By Barry Cunningham | China Daily | Updated: 2016-07-08 07:39

Few things in life can tickle a man's fancy more than the pretty girls of the ethnic Miao tribe pouring rice liquor down his throat from a cup in the shape of a cow horn. The Miao maidens order you not to touch the horn as they tilt your head backward. You are at their mercy. You guzzle down the sweet spirit to the accompaniment of high-pitched singing, drum beats and the piercing sounds of native musical instruments.

This chug-a-lug ritual isn't your typical American beer blast. Here in Guizhou province, you are gulping down 80 proof grain alcohol. The girls in their embroidered dresses and silver ornaments are dazzling. And the memory lingers long after you have sobered up.

In some ways, the booze fest was the closing ceremony of our four-day excursion through the heart of China's white liquor country, co-sponsored by China Daily and the Kweichow Moutai, producers of Moutai, the nation's most famous luxury liquor.

Our journey began in the mountain town of Maotai, the Holy Grail of white liquor, which lives up to its name as the birthplace of China's national beverage. As a visitor, you don't just experience the sights of Maotai, you inhale them. The air is suffused with the fragrance of fermenting wheat and sorghum from 20 different distilleries that use fundamentally the same basic handmade brewing methods they have used for the past 200 years.

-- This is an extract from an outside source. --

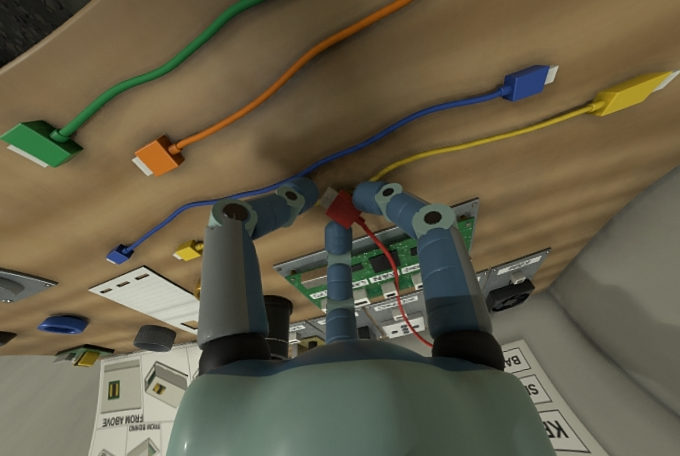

Even for Americans who can't stomach the taste of Moutai and think it smells like paint thinner, the town and its spectacular mountain scenery are a fascinating tourist destination.

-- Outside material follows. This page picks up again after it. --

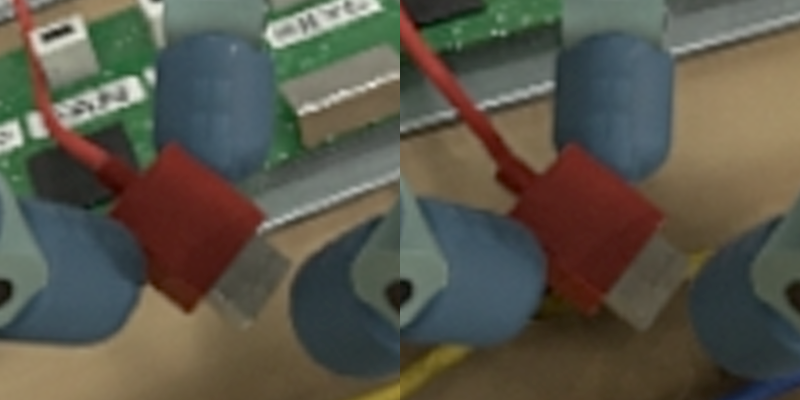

Here, you learn that China's 4,000-year-old drinking culture blends elements of the nation's political, military and literary history. Maotai, an entire town built on booze, has even erected a liquor museum and living history park, featuring archeological relics of ancient liquor urns and drinking jugs.

The museum centerpiece is a fresco of Du Kang, the God of Liquor, pouring out the magic elixir as God's gift to future generations.

A statue honoring legendary Chinese poet Li Bai shows the great man flopped down on the ground, presumably nursing a hangover after composing verses such as:

"Let me be forever drunk and never come to reason!

Sober men of olden days and sages are forgotten,

And only the great drinkers are famous for all time."

Elsewhere, statues and photos show Chinese leaders since the days of Mao Zedong using Moutai as an icebreaker in meetings with foreign leaders, including US presidents Richard Nixon and Barack Obama.

At the Kweichow Moutai bottling plant, you can watch assembly line workers package the white porcelain bottles at lighting speed, producing more than 30,000 tons last year.

Despite reports that the liquor industry has been hurt by President Xi Jinping's anti-corruption crackdown on luxury gift giving, Moutai authorities shrug off the reports, noting that last year: "We sold out." That's impressive, considering that the average price of authentic Moutai is close to $195 dollars a bottle.

By night, Maotai town is lit up like a Disney village, with a laser light show and Las Vegas-style dancing fountains. By day, our white liquor odyssey continued through the amazing mountain cliffs rising above the Chishui River.

The friendly folks along the "Beautiful Liquor River" say there's a mystery to the taste of white liquor, and they are not sure what it is. Perhaps it's the pure water draining down from mountains where dinosaurs once roamed, or the red clay deposits used to ferment the grain. For whatever reasons, the valley has spawned a flabbergasting variety of baijiu flavors, fermented from dozens of distilleries along the river banks.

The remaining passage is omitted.